Animated visualizations of the 58-year history of the field’s growth vividly illustrate how these research clusters have emerged, spread, and branched out. Color coding and other techniques help spotlight research frontiers and significant changes in research direction.
“Intellectual structures of a knowledge domain before and after a major conceptual revolution are likely to be fundamentally different as new theories and evidence become predominant,” Chen writes in an upcoming Proceedings of the National Academy of Sciences. In this paper, Chen describes further advances in his visualization techniques, implemented in a computer program he calls CITESPACE, that emphasize progressively visualizing the evolution of network structures.

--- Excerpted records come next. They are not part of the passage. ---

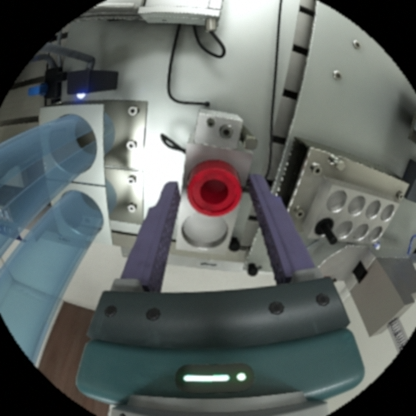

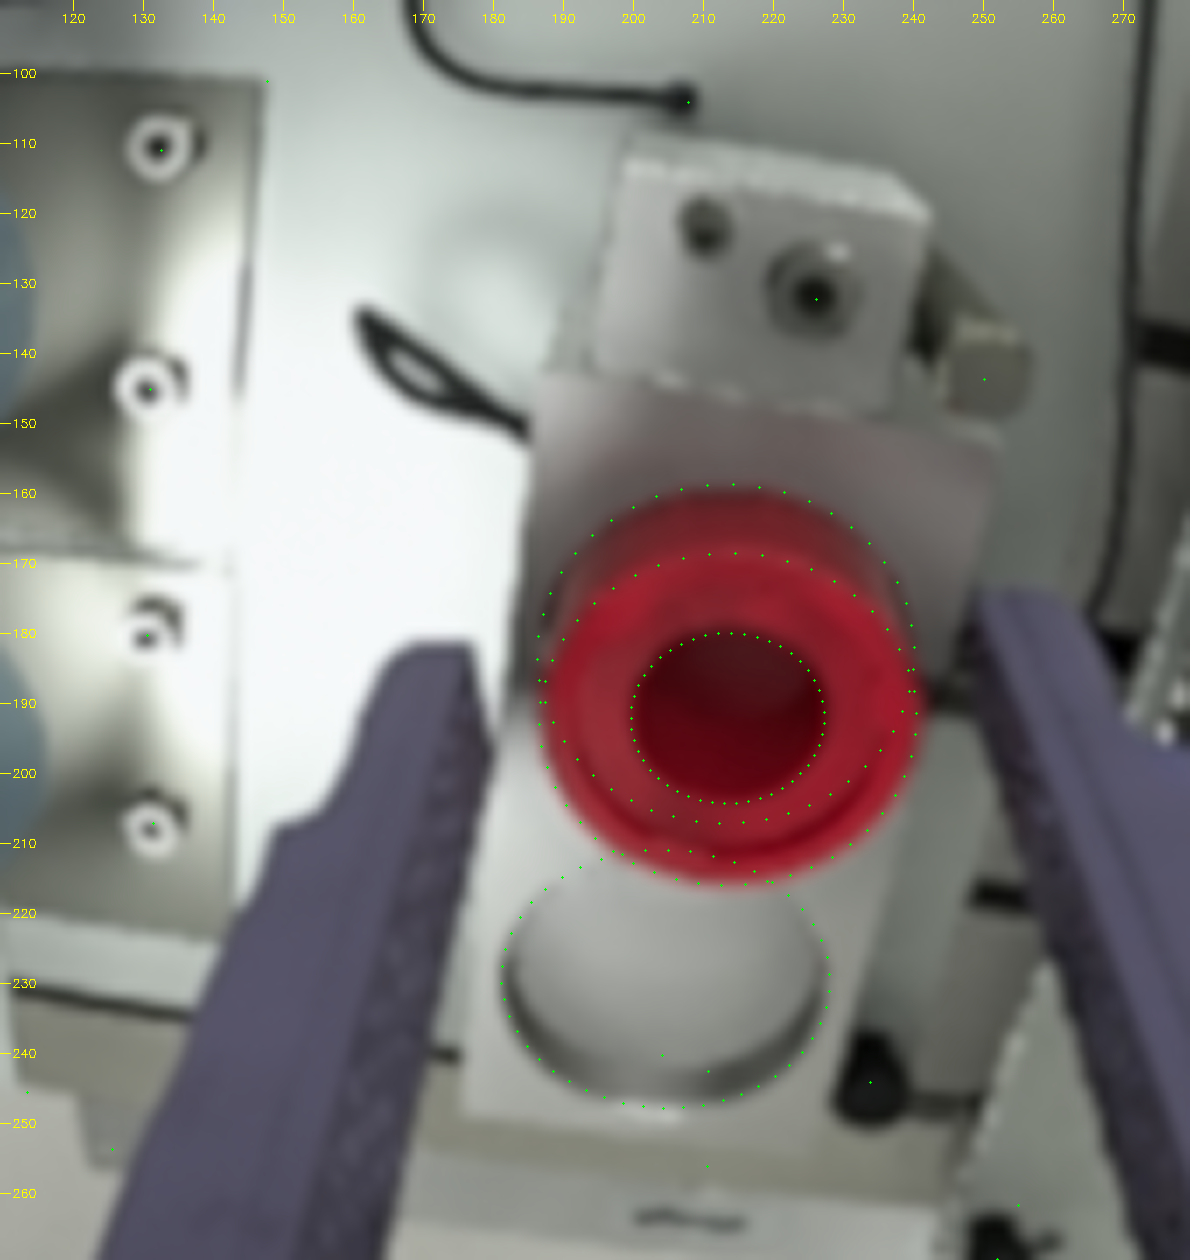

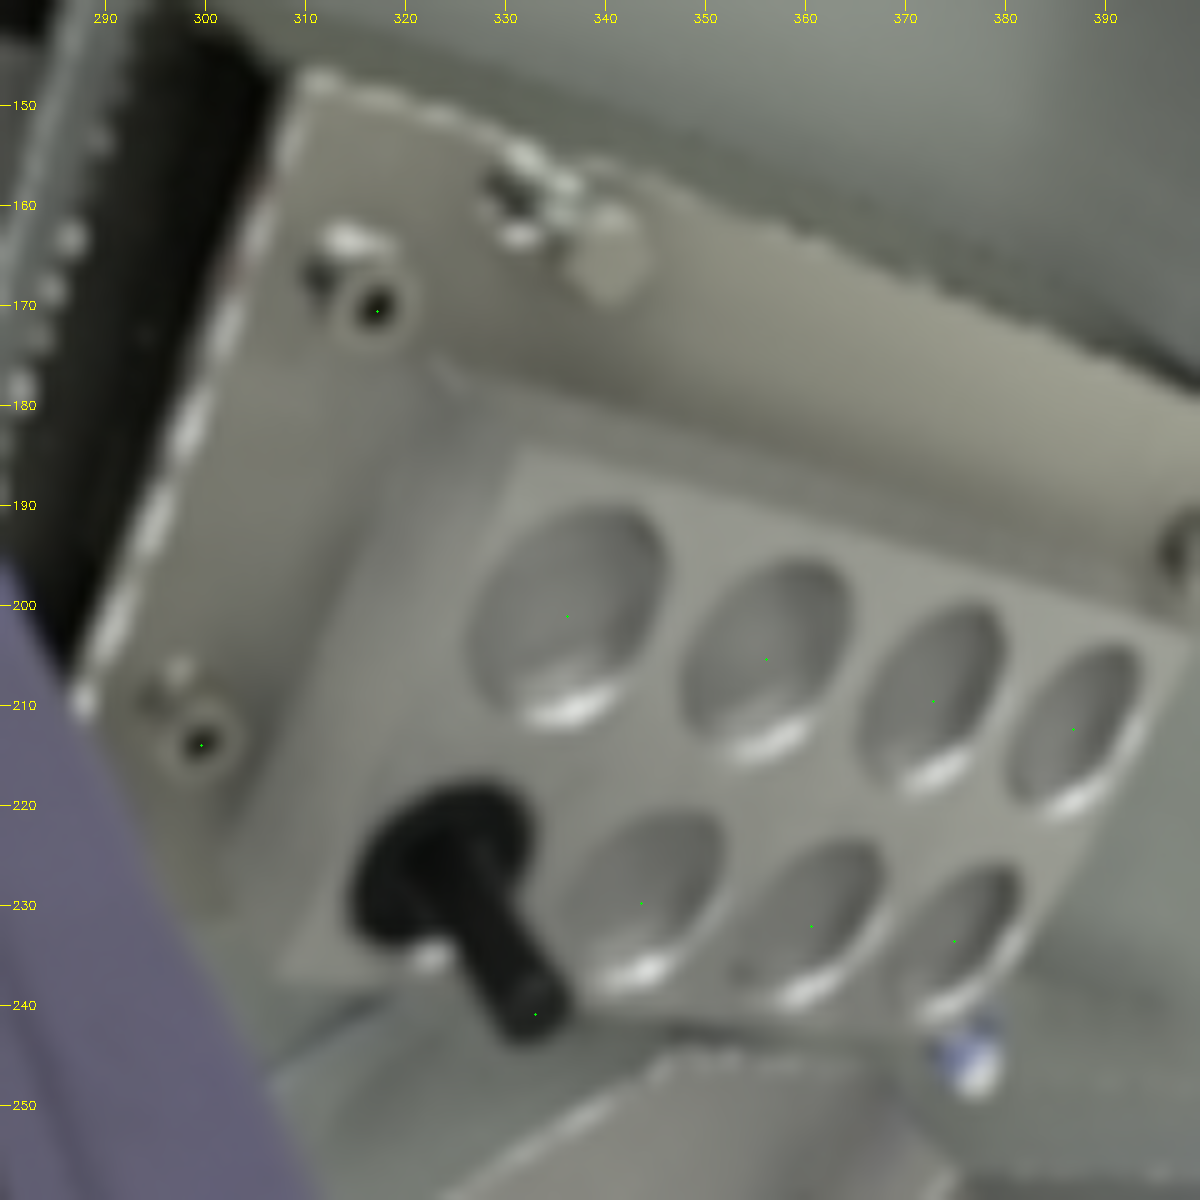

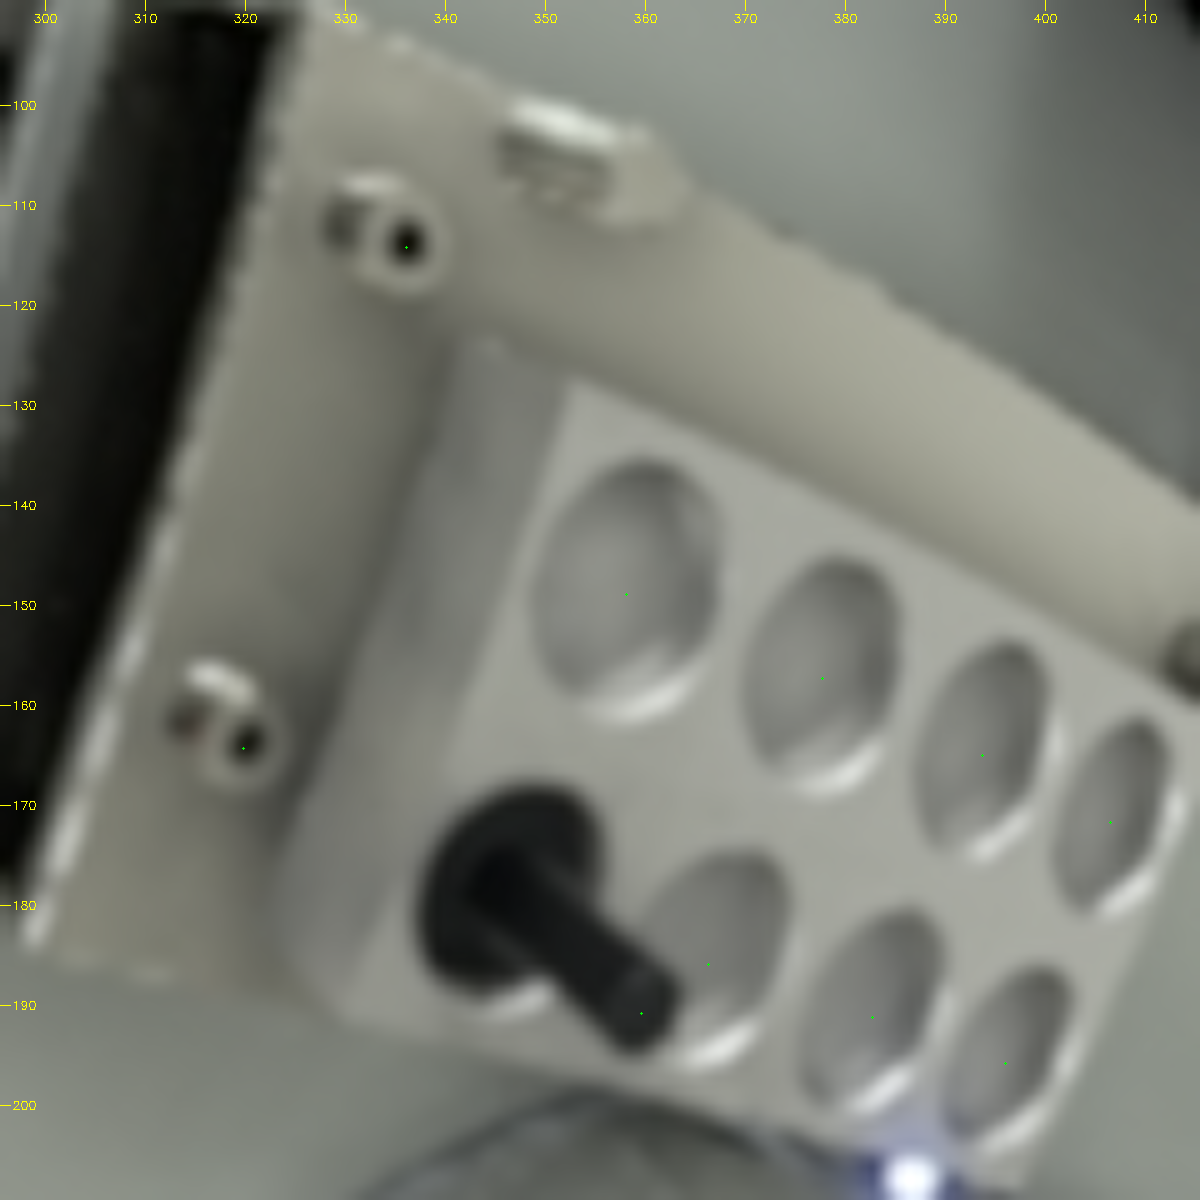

“In comparison to other methods for detecting changes of networks over time, our approach simplifies cognitively demanding tasks of comparing a sequence of network snapshots,” Chen says. “The progressive visualization method allows us to focus on much simpler tasks of locating pivot nodes and cluster centers.”
To show how his method works, Chen applied it to the field of superstring theory in physics, looking at citations from 1985 to 2002 (and a part of 2003). His panoramic visualizations, highlighting landmark or pivotal papers in the field, can be seen at http://www.pages.drexel.edu/~cc345/citespace/Figure2.png, http://www.pages.drexel.edu/~cc345/citespace/Figure3.png, and http://www.pages.drexel.edu/~cc345/citespace/Figure4.png.
Chen’s visualizations successfully spotlighted groundbreaking articles that triggered two revolutions in superstring theory.
“The progressive visualization method introduced here has practical implications,” Chen concludes. “It provides scientists with a roadmap of their own field.”
It’s a bit like watching a movie instead of reading the novel to get the gist of what’s hot and what’s not.